The trouble began when a team of real estate lawyers in DLA’s Boston office accidentally reversed the order of two paragraphs in a “sales proceeds waterfall” clause of a joint venture agreement, which was then used as template for two later agreements. The mistake had the effect of substantially increasing Scion’s share of the real estate venture’s profits. ASB brought suit in Delaware, where the joint ventures are registered, seeking reformation of the contracts. Scion brought three different related lawsuits in federal court in Wisconsin, Illinois, and Florida, where the property is located, seeking to enforce the agreements as written.

A different set of lawyers at DLA, led by Bruce Falby in Boston and John Reed in Delaware, won ASB’s reformation case in May, after a four-day bench trial before Vice Chancellor Laster. (Scion dropped the federal cases after Laster ruled.) The judge gave the DLA lawyers who worked on the deal credit for testifying “candidly and credibly. . .despite obvious personal and professional embarrassment.” The Scion executives that took the stand, on the other hand, were “at best self-serving,” he wrote.

On Monday, in granting ASB’s bid for attorney fees and costs under a fee-shifting agreement, Laster didn’t conceal his low opinion of Scion’s approach to the litigation. “Contrary to its protestations, Scion filed multiple lawsuits to make the litigation as difficult and expensive as possible for ASB,” he wrote. “Scion’s tactics caused four courts and the parties to engage in overlapping, redundant, and otherwise unnecessary activities. . .at least two emergency applications were made to this Court for an expedited decision to help avoid a multi-jurisdictional train wreck.”

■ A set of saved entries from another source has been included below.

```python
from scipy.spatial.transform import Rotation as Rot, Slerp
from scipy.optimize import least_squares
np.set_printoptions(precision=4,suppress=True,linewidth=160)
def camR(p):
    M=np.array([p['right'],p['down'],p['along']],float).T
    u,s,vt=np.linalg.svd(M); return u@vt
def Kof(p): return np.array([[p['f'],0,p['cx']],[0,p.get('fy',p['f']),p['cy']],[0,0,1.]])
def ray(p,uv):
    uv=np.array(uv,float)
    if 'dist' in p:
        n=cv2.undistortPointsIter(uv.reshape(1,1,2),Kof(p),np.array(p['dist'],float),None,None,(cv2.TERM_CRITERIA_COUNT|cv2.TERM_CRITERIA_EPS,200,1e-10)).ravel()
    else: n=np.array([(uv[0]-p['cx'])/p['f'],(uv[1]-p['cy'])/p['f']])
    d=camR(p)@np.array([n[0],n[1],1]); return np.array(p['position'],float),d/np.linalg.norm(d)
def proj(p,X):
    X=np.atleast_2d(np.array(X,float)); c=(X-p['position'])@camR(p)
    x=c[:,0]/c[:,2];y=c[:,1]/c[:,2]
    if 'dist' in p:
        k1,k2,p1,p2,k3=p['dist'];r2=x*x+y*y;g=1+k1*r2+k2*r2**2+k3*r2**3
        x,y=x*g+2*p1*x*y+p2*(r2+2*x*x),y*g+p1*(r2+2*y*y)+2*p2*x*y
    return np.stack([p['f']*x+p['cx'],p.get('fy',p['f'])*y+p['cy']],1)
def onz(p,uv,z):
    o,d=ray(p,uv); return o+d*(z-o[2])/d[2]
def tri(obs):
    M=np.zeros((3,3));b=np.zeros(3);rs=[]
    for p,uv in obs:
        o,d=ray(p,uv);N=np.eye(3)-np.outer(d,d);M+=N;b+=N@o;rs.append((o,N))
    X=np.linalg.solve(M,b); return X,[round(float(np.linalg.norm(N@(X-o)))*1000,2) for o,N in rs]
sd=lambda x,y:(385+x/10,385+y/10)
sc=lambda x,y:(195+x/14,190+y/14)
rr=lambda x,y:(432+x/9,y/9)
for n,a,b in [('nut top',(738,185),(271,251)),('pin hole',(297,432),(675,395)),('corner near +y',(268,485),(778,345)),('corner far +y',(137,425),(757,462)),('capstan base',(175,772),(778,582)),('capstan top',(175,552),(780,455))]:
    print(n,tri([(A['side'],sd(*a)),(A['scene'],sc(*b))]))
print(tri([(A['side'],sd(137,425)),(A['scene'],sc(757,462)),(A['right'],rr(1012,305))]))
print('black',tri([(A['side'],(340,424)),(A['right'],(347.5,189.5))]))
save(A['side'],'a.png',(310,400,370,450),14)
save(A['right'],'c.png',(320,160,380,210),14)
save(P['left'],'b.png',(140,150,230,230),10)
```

Laster rejected Scion’s argument that DLA’s fees were unreasonable, and took a shot at Scion’s lawyers at Honigman Miller Schwartz and Cohn.

“That Scion’s lawyers incurred fewer hours working on the case. . .does not undercut the reasonableness of ASB’s request,” the judge wrote. “Competent counsel may deem it prudent and appropriate to devote more or less hours to a task. For example, to prepare for the expert depositions, ASB’s lead attorney devoted 67 hours; Scion’s counsel devoted 31 hours. At trial, the DLA Piper destroyed the credibility of Scion’s expert. ASB’s expert, by contrast, was unshaken on cross-examination.”

“Preparation matters,” Laster wrote.

We left messages with DLA’s Reed, and with Kenneth Brooks of Honigman Miller and Scion co-counsel Gregory Williams of Richards, Layton & Finger. None immediately returned our calls.